Monday, July 21, 2008

What Employees Really Want July 2008


By Wendell Fowler: What employees really want

Feature Writer
Wendell Fowler truly believes in the adage "You are what you eat."
Speaking before 170 people at the Indiana Chamber on June 10, the motivational
speaker, chef, humorist and Senior Life correspondent talked about the importance
of living well, especially during these difficult times. "Employee wellness is a
hot topic these days as health insurance rates keep going up," he said.

While many Americans may want to blame the insurance companies, the heart
of the problem lies with the individual who suffers from poor nutrition and a lack of
physical activity. As a result, now more than ever, Americans are at greater risk for
developing diabetes, heart disease and stroke along with some forms of cancer.
"Wellness is more of the absence of disease," he mused. "It is a state of well-being
that comes from the ripples in our pond of health decisions each day."
Drawing from his own experiences. as a smoker, alcohol drinker and an admittedly obese individual, Fowler said he was lethargic at work, unproductive and unable to reach his full
potential. Eating "dead food" which stunted his mental growth.

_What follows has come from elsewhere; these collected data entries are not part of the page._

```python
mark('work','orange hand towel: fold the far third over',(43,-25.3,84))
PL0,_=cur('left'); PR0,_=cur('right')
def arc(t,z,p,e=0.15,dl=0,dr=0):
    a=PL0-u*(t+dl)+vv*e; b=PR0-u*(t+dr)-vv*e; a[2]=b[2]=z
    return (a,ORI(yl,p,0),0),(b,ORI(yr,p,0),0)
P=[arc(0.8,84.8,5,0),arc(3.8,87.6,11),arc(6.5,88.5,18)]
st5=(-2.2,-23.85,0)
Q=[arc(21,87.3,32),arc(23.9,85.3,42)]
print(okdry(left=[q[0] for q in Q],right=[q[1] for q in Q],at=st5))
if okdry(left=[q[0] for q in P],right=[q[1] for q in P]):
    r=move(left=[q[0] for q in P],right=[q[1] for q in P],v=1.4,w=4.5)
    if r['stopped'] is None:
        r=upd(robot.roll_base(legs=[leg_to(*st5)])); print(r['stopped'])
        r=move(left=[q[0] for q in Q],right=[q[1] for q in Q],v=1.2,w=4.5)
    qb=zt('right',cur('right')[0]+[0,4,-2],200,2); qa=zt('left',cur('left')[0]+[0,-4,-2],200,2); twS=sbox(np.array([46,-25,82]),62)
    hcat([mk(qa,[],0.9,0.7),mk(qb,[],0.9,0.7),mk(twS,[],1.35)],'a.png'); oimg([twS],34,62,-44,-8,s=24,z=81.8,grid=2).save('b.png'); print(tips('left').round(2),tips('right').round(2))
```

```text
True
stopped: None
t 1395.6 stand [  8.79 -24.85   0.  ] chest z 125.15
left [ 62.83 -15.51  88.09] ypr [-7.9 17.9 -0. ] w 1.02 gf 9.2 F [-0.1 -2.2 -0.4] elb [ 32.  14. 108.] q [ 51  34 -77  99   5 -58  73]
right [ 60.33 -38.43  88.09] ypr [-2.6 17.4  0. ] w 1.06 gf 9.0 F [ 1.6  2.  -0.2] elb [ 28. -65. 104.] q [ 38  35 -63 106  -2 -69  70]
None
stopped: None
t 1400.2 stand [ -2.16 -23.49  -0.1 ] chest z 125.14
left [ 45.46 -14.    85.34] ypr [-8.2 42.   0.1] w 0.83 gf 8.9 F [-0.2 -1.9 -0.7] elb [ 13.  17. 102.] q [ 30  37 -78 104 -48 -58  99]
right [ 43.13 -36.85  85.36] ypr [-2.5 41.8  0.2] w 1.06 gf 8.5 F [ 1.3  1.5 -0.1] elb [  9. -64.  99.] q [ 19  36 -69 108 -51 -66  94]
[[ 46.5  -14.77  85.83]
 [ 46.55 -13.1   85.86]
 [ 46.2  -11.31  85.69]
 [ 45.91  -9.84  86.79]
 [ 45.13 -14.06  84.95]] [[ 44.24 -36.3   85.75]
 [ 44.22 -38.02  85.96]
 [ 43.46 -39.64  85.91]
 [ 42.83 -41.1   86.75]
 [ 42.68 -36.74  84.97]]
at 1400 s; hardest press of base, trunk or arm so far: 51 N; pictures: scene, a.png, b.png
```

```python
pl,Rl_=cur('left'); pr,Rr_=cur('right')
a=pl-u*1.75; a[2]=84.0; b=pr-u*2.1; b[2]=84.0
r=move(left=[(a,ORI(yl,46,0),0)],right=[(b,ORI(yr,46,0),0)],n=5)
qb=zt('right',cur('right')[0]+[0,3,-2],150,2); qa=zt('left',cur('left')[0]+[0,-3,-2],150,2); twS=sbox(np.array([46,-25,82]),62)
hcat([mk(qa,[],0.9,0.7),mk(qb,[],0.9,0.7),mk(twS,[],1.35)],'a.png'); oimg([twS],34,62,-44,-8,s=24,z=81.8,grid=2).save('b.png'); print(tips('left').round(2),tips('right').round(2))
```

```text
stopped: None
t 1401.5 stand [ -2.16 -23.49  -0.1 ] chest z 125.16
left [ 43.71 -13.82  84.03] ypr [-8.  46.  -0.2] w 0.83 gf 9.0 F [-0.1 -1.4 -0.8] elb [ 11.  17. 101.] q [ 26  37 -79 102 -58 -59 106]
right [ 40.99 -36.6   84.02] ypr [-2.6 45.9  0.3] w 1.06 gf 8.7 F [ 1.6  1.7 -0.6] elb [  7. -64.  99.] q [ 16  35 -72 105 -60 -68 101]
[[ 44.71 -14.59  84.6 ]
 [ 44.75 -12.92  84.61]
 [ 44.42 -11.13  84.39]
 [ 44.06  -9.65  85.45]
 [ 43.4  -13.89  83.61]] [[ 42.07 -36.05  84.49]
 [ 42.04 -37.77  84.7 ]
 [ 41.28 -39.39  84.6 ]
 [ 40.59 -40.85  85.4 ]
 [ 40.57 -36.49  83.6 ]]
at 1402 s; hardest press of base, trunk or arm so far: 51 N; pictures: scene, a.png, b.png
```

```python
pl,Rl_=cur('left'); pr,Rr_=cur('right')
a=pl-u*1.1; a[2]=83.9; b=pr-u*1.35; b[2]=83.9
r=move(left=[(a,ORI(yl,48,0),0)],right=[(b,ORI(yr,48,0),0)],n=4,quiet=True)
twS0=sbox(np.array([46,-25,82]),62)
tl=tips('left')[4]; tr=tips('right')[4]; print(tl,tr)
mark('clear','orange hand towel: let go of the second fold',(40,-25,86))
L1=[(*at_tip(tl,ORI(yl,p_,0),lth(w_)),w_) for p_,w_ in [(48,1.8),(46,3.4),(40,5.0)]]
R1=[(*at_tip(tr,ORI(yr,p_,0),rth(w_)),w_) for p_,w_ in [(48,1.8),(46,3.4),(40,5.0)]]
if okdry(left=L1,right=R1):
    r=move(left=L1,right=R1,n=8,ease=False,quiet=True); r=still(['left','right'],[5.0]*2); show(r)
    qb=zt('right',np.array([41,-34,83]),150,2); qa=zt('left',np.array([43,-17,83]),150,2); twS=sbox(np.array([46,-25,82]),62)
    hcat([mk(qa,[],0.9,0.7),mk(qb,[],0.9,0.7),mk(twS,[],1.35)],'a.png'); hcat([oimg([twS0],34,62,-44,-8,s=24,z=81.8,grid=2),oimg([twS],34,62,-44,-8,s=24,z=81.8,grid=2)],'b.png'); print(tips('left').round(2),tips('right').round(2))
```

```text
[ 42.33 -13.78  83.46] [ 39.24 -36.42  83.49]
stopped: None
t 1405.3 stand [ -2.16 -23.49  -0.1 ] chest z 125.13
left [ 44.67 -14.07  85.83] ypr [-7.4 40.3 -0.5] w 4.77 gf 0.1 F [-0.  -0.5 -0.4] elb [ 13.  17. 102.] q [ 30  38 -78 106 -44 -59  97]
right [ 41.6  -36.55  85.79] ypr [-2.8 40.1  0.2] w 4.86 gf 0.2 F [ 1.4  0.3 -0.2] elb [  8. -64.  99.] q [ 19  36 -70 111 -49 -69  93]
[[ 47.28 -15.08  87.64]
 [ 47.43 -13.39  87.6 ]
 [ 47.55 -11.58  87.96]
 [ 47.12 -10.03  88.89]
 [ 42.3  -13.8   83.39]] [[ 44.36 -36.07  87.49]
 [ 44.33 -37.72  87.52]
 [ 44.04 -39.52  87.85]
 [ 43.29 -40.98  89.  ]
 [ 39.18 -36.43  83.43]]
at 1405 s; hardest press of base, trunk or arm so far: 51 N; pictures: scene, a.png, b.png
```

At one point, he was diagnosed with terminal viral cardio myopathy and told he
would die. Soon. Clocking in at 285 pounds, Fowler knew he was a French fry and a cocktail
away from a long "nap" after his physicians said his heart looked like Jell-O. The news
was all the motivation he needed to lose 100 pounds and get a new lease on life.
"I didn't know I could write, let alone win nine national awards and publish
four books. I was simply an average chef, but as a result I've now written five books, speak
to corporations, have a syndicated health column and host a successful TV segment on

Fowler said health and wellness is an issue many industries are taking seriously.
Restaurants are addressing consumer and government concerns about obesity and
health in a variety of ways. So, restaurants are changing their menus to appeal to
nutrition-conscious consumer. To meet legislative mandates, many city governments are passing legislation banning trans fats in restaurants.

"Employers are becoming more aware that obesity, diabetes and a lack of exercise are adversely affecting the health and productivity of their employees and ultimately, the business bottom line," he said.

Thanks to this knowledge, what they may not be able to offer in insurance benefits,
companies are putting together work-site-based health promotion and proactive, reward based wellness programs to help support employees as they move toward towards a healthier lifestyle.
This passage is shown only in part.